It was partly, no doubt, owing to this calamity having thus occurred before he was old enough to feel it, that his comparative skepticism on the whole subject was due. To that I suppose, and to the fact that he grew up in an age of railways and liberal culture."
"He didn't believe, then, in the curse?"
"Well, rather, he thought nothing about it. Until, that is, the time came when it took effect, to break his heart and end his life."
"How do you mean?"
There was silence for a little. Alan had turned away his head, so that I could not see his face. Then--"I suppose you have never been told the true story of why Jack left the country?"
"No. Was he--is he--?"
"He is one victim of the curse in this generation, and I, God help me, am the other, and perhaps more wretched one."

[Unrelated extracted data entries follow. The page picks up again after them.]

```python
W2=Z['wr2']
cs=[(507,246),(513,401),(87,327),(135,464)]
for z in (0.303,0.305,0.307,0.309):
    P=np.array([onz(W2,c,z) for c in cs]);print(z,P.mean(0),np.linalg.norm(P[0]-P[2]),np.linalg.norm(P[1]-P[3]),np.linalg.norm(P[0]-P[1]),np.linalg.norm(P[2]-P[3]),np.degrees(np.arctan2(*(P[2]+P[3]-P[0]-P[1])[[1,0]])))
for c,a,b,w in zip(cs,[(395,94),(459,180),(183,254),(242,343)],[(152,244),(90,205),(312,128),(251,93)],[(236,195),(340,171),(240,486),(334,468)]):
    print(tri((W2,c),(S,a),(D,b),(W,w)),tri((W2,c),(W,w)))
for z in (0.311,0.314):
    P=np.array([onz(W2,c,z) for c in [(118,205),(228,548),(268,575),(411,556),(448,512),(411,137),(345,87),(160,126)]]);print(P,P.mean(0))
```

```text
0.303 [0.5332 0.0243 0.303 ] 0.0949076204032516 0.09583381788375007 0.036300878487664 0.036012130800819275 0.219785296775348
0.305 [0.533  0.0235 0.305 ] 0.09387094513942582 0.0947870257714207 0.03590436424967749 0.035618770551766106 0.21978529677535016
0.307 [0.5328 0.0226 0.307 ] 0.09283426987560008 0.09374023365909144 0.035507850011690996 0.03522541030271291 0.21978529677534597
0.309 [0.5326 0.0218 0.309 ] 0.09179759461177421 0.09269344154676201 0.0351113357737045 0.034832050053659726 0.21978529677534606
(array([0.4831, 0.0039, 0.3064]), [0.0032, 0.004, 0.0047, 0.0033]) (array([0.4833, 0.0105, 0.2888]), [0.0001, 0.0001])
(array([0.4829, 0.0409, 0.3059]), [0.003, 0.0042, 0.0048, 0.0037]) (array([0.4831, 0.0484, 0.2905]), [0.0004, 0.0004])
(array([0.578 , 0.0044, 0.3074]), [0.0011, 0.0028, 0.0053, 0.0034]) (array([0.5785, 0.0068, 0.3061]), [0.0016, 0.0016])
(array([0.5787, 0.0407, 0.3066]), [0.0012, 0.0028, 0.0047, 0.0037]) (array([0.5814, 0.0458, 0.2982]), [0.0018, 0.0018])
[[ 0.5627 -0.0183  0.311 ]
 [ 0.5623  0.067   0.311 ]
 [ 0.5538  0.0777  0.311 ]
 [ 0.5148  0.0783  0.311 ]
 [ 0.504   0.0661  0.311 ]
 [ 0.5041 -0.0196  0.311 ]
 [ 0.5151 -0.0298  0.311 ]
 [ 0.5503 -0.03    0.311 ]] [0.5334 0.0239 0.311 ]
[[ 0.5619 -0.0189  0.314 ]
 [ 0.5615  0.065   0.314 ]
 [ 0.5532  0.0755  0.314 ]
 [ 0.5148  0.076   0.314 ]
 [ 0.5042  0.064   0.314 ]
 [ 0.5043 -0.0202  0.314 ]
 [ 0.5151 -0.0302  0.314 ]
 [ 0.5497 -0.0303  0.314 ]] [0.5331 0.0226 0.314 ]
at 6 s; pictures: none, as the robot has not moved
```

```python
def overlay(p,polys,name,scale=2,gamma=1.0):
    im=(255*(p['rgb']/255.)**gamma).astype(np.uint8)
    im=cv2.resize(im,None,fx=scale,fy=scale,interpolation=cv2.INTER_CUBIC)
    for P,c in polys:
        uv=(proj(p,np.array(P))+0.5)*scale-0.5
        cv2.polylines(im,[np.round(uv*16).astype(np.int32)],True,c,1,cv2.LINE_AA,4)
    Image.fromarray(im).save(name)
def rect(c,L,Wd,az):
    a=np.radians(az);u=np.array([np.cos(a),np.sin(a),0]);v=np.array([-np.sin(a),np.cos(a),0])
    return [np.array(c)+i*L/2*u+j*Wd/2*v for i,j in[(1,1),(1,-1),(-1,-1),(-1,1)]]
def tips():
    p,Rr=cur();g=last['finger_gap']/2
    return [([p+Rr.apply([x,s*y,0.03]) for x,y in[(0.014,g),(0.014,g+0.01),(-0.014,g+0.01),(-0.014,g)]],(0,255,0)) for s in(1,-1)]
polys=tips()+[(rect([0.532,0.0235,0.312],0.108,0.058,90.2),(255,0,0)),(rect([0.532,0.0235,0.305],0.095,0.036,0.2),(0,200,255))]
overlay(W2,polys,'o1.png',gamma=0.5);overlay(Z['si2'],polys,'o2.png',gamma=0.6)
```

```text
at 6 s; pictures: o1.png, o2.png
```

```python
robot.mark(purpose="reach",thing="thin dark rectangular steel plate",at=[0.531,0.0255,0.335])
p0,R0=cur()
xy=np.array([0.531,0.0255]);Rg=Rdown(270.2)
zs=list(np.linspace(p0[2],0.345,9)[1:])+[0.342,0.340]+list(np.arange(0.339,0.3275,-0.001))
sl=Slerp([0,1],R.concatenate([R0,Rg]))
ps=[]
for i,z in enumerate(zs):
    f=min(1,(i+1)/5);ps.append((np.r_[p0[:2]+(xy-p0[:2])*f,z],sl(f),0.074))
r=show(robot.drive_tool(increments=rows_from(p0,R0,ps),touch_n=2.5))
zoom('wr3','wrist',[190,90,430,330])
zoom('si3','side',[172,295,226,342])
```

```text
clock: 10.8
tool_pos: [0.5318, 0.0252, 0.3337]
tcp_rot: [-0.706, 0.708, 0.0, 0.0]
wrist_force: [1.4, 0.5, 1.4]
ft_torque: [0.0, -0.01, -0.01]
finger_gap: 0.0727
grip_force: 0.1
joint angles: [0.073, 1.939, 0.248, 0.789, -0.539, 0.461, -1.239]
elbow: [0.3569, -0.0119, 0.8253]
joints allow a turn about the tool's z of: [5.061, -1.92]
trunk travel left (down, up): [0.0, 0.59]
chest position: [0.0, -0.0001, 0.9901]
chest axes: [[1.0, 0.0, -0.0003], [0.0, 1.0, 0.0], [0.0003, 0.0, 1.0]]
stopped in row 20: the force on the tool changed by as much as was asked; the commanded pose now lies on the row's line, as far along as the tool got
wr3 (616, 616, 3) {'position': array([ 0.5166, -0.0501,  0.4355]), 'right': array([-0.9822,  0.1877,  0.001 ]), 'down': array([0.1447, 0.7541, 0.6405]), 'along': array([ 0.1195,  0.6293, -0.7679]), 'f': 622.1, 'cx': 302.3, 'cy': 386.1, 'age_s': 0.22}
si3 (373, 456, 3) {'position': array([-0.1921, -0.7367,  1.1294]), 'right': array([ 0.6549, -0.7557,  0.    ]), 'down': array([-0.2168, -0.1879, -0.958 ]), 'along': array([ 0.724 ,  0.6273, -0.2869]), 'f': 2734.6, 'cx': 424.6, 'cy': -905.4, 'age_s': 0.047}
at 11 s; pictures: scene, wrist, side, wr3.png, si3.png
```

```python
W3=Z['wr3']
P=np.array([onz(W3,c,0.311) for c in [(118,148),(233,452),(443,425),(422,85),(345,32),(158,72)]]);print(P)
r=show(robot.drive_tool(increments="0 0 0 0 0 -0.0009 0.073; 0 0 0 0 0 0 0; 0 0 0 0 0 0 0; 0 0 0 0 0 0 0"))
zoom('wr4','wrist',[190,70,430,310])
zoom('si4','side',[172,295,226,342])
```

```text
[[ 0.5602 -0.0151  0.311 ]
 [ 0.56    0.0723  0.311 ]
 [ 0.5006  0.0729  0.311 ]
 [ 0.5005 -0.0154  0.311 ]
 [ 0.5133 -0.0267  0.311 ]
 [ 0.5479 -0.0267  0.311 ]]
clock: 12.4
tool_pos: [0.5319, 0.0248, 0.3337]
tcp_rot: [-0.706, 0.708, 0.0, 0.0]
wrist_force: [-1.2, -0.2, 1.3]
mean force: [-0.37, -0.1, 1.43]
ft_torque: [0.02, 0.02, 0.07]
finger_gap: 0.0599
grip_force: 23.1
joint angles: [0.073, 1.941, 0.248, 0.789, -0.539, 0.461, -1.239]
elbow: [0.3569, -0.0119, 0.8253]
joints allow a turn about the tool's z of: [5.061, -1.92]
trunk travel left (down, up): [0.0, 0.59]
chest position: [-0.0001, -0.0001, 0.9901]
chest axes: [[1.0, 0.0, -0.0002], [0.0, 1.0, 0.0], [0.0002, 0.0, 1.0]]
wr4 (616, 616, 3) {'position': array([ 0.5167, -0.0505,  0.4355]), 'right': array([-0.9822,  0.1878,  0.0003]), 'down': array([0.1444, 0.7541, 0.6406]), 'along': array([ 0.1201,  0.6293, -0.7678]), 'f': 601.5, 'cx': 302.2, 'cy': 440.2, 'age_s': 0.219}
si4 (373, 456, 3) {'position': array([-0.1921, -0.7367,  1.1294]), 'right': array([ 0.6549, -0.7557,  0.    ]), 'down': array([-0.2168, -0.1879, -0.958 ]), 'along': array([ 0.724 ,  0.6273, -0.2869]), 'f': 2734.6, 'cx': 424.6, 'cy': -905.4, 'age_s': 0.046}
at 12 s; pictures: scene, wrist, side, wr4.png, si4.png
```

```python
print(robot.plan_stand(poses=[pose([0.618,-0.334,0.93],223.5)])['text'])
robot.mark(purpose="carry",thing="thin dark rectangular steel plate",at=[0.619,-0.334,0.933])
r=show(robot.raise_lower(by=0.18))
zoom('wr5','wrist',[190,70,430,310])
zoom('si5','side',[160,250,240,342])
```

His voice trembled and broke, and for the first time that day I almost forgot the mysterious horror of the night before, in my pity for the actual, tangible suffering before me. I stretched out my hand to his, and his fingers closed on mine with a sudden, painful grip. Then quietly--"I will tell you the story," he said, "though since that miserable time I have spoken of it to no one."
There was a pause before he began. He lay there by my side, his gaze turned across me up the sunbright, autumn-tinted glen, but his eyes shadowed by the memories which he was striving to recall and arrange in due order in his mind. And when he did speak it was not directly to begin the promised recital.
"You never knew Jack," he said, abruptly.
"Hardly," I acquiesced. "I remember thinking him very handsome."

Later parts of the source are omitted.